Rafael Quintas, sócio da XP responsável pela área de distribuição institucional, lembra que em 2012 o preço do minério de ferro, principal insumo da Vale, chegou a ser negociado acima dos US$ 145, assim como a alavancagem da empresa era outra. No pico deste ano, o minério superou os US$ 68, o que representa uma queda superior a 50%. "Apesar de a empresa ter um rating melhor do que o Brasil, o spread aumentou por conta dos preços menores do minério e da deterioração da companhia", diz. O índice de alavancagem da Vale, medido pela indicador dívida/Ebitda em dólar, está hoje em 4,16 vezes, bem acima do índice de 1,6 vez que ela tinha em 2012.

Já no caso da Petrobras, entre os motivos para o aumento do custo de captação, na avaliação de Quintas, pode-se colocar, além do rebaixamento do Tesouro, seu controlador, a queda no preço do petróleo - que na mínima do ano chegou a US$ 28 o Brent, depois de ficar acima de US$ 100 em 2013 e 2014 -, seu envolvimento na Lava-Jato e a piora no balanço. A relação entre dívida total e Ebitda da empresa em dólar está hoje em 6,2 vezes.

Um aumento de 40% no custo da dívida dessas e ou de qualquer empresa seria suficiente para reduzir de forma relevante o retorno de seus acionistas no tempo. A Petrobras tem dívida bruta de US$ 124 bilhões, o que significa que qualquer 1 ponto percentual a mais no custo médio da dívida resulta em US$ 1,2 bilhão adicionais em despesa financeira anual. No caso da Vale, a dívida financeira é de US$ 32 bilhões.

Mas cabe notar que o que Petrobras e Vale fizeram foi rolar antecipadamente, com juros maiores, apenas uma parte pequena da dívida, então o efeito de aumento de custo não se materializa sobre o saldo integral.

Ao reforçar a liquidez neste momento, e sem credores batendo na porta no horizonte, elas esperam ter condições de seguir o processo de renovação do restante da dívida em condições melhores no futuro.

Como dito acima, nem toda a variação dos juros pode ser atribuída à perda do grau de investimento pelo Brasil, salvo no caso das emissões soberanas. "Nas captações do Tesouro, o aumento do spread sobre os Treasuries na comparação com os anos anteriores representa a piora da qualidade da economia do país e pode ser atribuído ao 'downgrade'", diz Quintas.

Na emissão de março, quando a situação política era menos clara, o Tesouro Nacional aceitou pagar 6,125% de retorno ao investidor para captar US$ 1,5 bilhão, um aumento de 57,5% ante sua última emissão.

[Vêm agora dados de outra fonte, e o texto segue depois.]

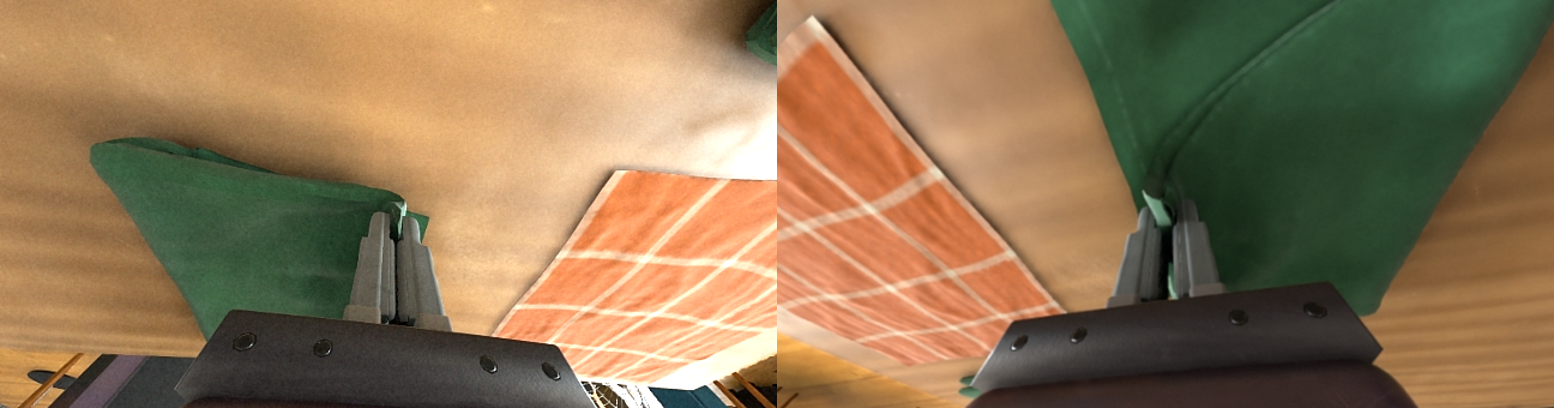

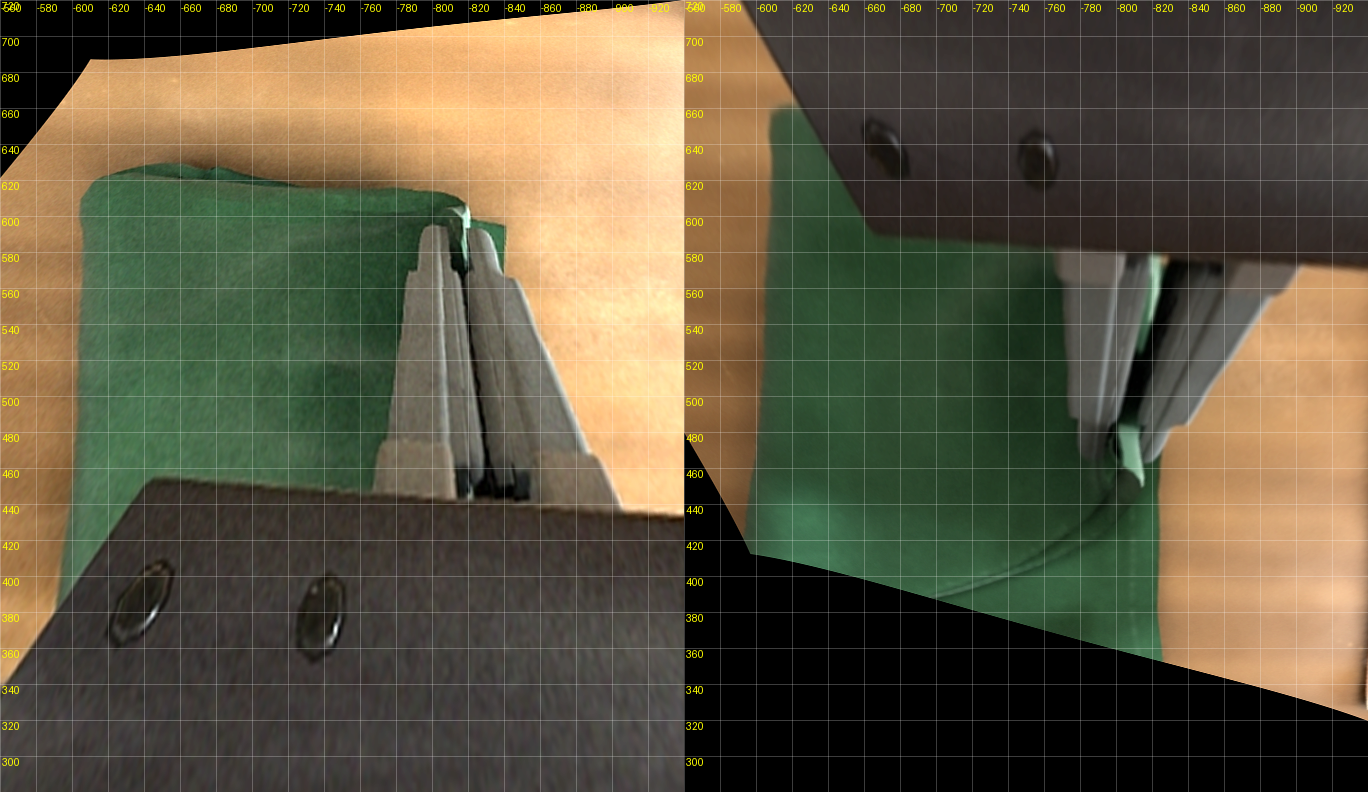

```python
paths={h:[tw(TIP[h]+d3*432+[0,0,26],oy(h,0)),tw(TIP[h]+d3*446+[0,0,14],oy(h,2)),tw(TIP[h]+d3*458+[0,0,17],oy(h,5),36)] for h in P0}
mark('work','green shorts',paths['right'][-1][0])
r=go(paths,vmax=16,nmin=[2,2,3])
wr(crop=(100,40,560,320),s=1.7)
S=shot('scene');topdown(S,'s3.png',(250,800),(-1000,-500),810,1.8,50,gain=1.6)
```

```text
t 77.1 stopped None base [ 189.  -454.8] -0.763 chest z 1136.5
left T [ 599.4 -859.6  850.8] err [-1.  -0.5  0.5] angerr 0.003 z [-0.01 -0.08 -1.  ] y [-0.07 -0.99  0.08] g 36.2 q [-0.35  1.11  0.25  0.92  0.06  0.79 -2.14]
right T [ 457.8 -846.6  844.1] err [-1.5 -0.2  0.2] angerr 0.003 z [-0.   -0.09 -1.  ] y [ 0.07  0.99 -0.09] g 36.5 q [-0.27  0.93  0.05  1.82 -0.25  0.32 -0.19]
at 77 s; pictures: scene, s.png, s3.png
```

A taxa equivale a um prêmio de 420 pontos-base sobre os títulos do Tesouro americano (que pagavam na ocasião 1,93%), maior nível desde pelo menos 2009. Em setembro de 2014, quando ainda mantinha o selo de "bom pagador", o Brasil pagou 3,888% por dez anos, um prêmio de 147 pontos sobre os papéis do Tesouro americano, cuja taxa estava mais alta, em 2,42%.

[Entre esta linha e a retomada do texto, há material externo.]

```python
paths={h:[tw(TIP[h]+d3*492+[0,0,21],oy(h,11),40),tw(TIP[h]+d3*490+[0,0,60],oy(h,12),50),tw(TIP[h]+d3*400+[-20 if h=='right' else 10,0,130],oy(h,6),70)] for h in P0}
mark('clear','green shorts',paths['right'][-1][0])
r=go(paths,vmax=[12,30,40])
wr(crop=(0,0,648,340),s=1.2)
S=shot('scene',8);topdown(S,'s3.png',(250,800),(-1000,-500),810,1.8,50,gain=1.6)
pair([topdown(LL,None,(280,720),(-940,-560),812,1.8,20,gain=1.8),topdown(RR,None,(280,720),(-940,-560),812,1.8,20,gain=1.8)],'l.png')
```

Quando se compara a captação deste ano com operações de 2012 e 2013, o encarecimento é maior ainda. Em 2013, o Tesouro reabriu um bônus com vencimento em janeiro de 2023 emitido no ano anterior e pagou um retorno de 2,75%, o equivalente a um spread de 98 pontos sobre os Treasuries.

Num horizonte mais curto, dificilmente o Brasil vai conseguir captar numa taxa tão baixa. Cabe notar, contudo, que desde a emissão de março as condições melhoraram para o Tesouro e, consequentemente, para as empresas. Os papéis emitidos com taxa de retorno de 6,125% pagam hoje cerca de 4,25%, uma queda de 1,87 ponto percentual.

Boa parte da compressão da taxa desse título soberano, segundo o executivo de um grande banco de investimento, veio da melhora da percepção de risco em relação ao país. Isso porque quando se compara o spread sobre os Treasuries, verifica-se um recuo de 149 pontos, dos 420 pagos em março para os atuais 271 pontos, enquanto a taxa paga pelos títulos de dez anos do Tesouro americano caiu apenas 0,38 ponto percentual, de 1,93% para os atuais 1,54%.

Na esteira da melhora recente na percepção de risco do país, que deve se estender, na avaliação do interlocutor, os papéis do Tesouro emitidos em março podem testar níveis abaixo dos 4% nos próximos seis meses no secundário. "Não estamos muito longe dos níveis de 2014", diz. No pano de fundo, está a manutenção de um fluxo relevante para portfólios de emergentes e, por consequência, para o Brasil, especialmente após o encerramento do processo de impeachment.